After the government’s all-out loss in its bid to block the AT&T Inc. and Time Warner Inc. merger, antitrust attorneys say the Justice Department will need to strike a balance between effectively policing pending deals and not waging another full-blown court battle.

“I expect the DOJ will continue to evaluate each case on its merits and on its facts as always,” Eric Mahr, antitrust partner at Freshfields Bruckhaus Deringer LLP in Washington, told Bloomberg Law. “At the same time, this was a big case for the Trump administration and they are now in a bit of a difficult position,” said Mahr, who previously served as director of litigation for the DOJ’s antitrust division.

Companies looking to merge will be required to deal with the government, as always, but deal attorneys predict that those firms will be emboldened in negotiations. The antitrust division may need to soften its stance against “behavioral” fixes, such as promises to set prices fairly, for otherwise anticompetitive mergers, they added.

Deal-makers, especially in “vertical” mergers across different markets, have new confidence after Judge Richard Leon of the U.S. District Court for the District of Columbia ruled June 12 that telecom operator AT&T could close its $85.4 billion acquisition of mass media company Time Warner despite the Justice Department’s objections.

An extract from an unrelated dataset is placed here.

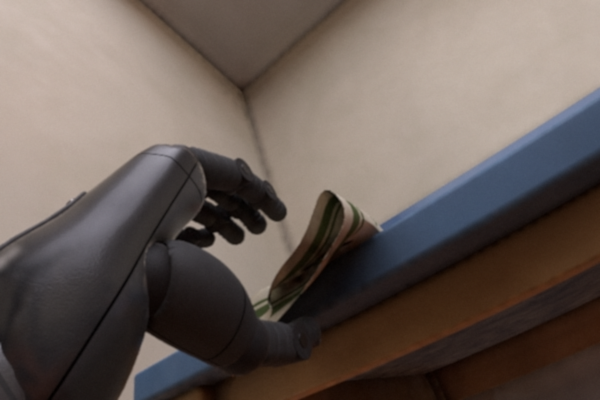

“This decision is definitely a boon for companies looking to do vertical deals,” Daniel Hemli, an antitrust partner at Bracewell LLP in New York, told Bloomberg Law.

The wave has already begun. One day after the AT&T-Time Warner ruling, Comcast Inc. offered $65 billion to acquire 21st Century Fox Inc., challenging Disney Inc.'s previous $52.4 billion bid for Fox’s assets.

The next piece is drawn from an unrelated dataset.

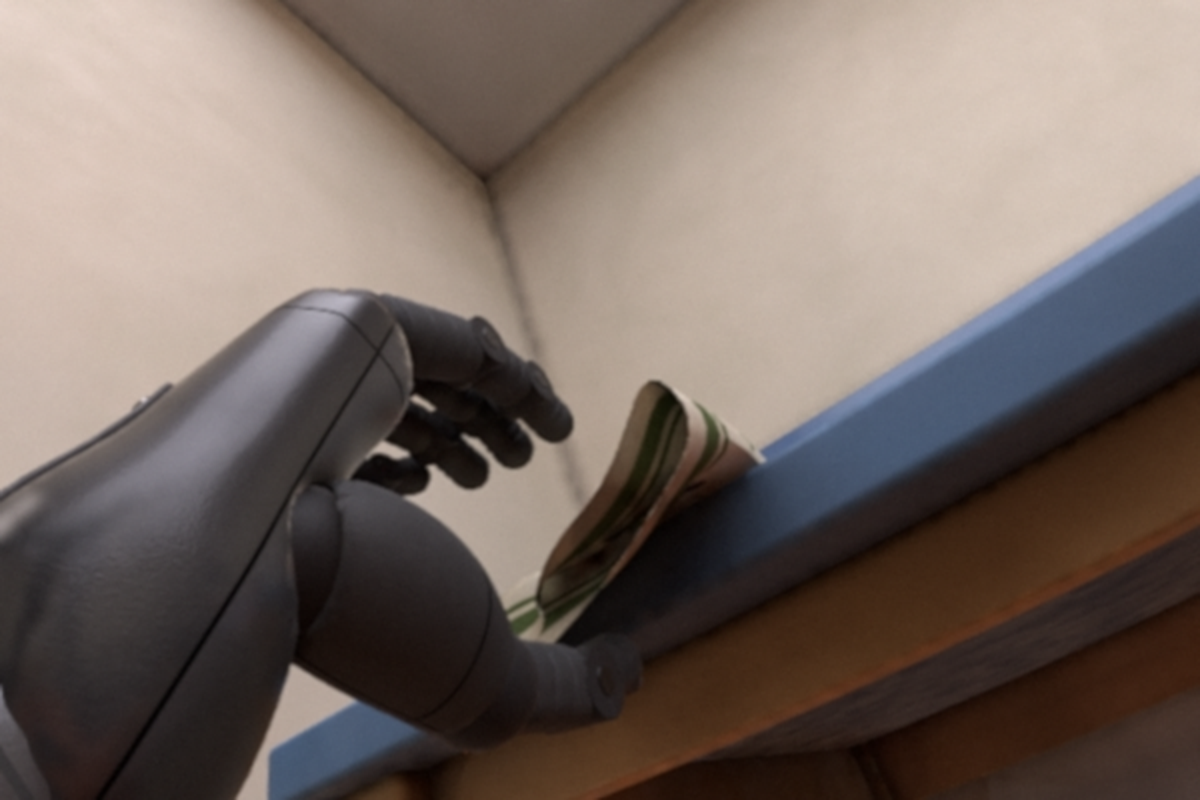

Hemli said he will be watching how closely the antitrust division stands by its strong preference for structural remedies, such as asset divestitures, rather than behavioral fixes. Makan Delrahim, DOJ’s assistant attorney general for the Antitrust Division, plans to stick with that preference even after the court loss, Bloomberg News reported.

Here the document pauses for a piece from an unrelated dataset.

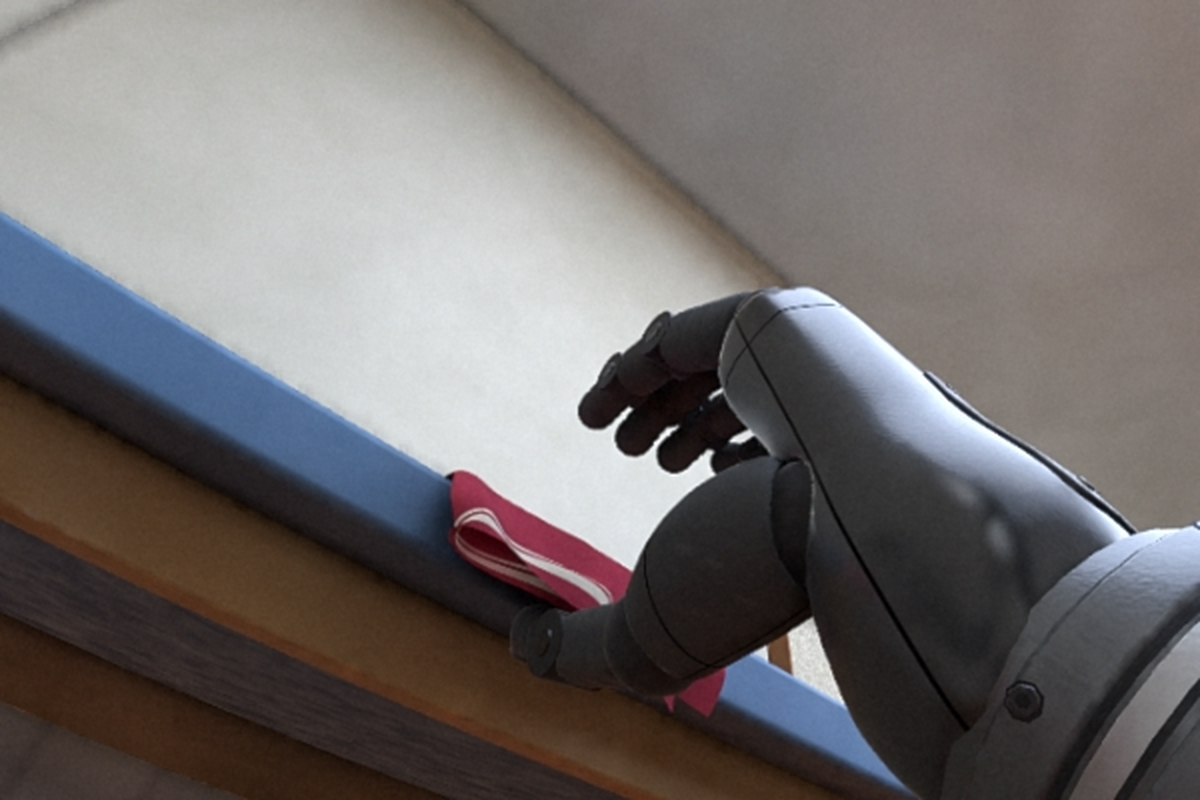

But the government’s negotiations with merging companies could get tougher. “The decision may give more confidence to companies to resist to divestiture remedies or behavioral remedies they think are overly aggressive,” Mahr said.

In the AT&T-Time Warner case, the DOJ asked for the sale of either Turner Broadcasting, which includes channels such as CNN and HBO, or DirectTV, AT&T’s satellite service provider. AT&T and Time Warner rejected those suggestions, leading to a 20-month legal battle and resounding loss for the DOJ.

Not Rolling Over

The defeat doesn’t mean DOJ merger enforcement is over, especially in horizontal cases, Hemli said. “It’s important to remember that both of the federal antitrust agencies, the DOJ and the Federal Trade Commission, have an excellent track record of successfully challenging horizontal mergers,” he said. “I don’t expect that to change.”

The DOJ could now turn more attention to horizontal mergers, particularly in the media space, said Michael Smith, information technology professor at Carnegie Mellon University, told Bloomberg Law. “If we end up with a Disney-Fox deal, that’s one where the DOJ will likely get involved.”

If Comcast winds up winning the Fox assets, it will likely make an argument similar to AT&T-Time Warner’s merger defense: that vertical integration is needed to stay competitive in the constantly changing media landscape, Smith said.

Mahr said the DOJ antitrust division under Delrahim isn’t generally opposed to vertical mergers, a position Delrahim also stressed several weeks ago at an event in New York.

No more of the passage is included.